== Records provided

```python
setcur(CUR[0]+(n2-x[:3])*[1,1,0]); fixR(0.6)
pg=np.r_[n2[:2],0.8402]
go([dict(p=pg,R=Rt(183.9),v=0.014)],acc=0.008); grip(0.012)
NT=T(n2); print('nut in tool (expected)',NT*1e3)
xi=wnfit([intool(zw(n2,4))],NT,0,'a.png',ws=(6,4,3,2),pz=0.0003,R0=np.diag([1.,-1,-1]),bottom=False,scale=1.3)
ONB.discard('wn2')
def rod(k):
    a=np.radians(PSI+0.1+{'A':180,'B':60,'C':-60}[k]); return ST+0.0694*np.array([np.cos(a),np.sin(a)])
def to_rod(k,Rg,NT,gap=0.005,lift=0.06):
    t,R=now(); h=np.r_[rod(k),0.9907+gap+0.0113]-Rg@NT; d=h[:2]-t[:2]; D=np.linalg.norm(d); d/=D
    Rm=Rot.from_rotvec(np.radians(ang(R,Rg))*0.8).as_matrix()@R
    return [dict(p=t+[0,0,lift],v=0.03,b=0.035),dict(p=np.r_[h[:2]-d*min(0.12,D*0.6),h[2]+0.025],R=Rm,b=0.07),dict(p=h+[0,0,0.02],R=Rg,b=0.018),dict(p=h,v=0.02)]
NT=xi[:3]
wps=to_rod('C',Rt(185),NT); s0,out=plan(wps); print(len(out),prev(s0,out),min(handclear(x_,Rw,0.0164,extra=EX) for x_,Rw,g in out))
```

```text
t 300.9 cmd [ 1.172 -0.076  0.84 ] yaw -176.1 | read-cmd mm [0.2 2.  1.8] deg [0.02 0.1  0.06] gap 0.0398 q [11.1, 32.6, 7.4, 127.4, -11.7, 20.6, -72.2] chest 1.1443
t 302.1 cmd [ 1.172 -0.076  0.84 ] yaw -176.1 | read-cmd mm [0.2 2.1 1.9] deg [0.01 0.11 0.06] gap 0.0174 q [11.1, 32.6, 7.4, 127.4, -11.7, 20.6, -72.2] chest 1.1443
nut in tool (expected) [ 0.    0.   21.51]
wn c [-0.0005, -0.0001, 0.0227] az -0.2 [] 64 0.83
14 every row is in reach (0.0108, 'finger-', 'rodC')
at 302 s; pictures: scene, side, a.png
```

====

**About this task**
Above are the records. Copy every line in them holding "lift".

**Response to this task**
def to_rod(k,Rg,NT,gap=0.005,lift=0.06):
    return [dict(p=t+[0,0,lift],v=0.03,b=0.035),dict(p=np.r_[h[:2]-d*min(0.12,D*0.6),h[2]+0.025],R=Rm,b=0.07),dict(p=h+[0,0,0.02],R=Rg,b=0.018),dict(p=h,v=0.02)]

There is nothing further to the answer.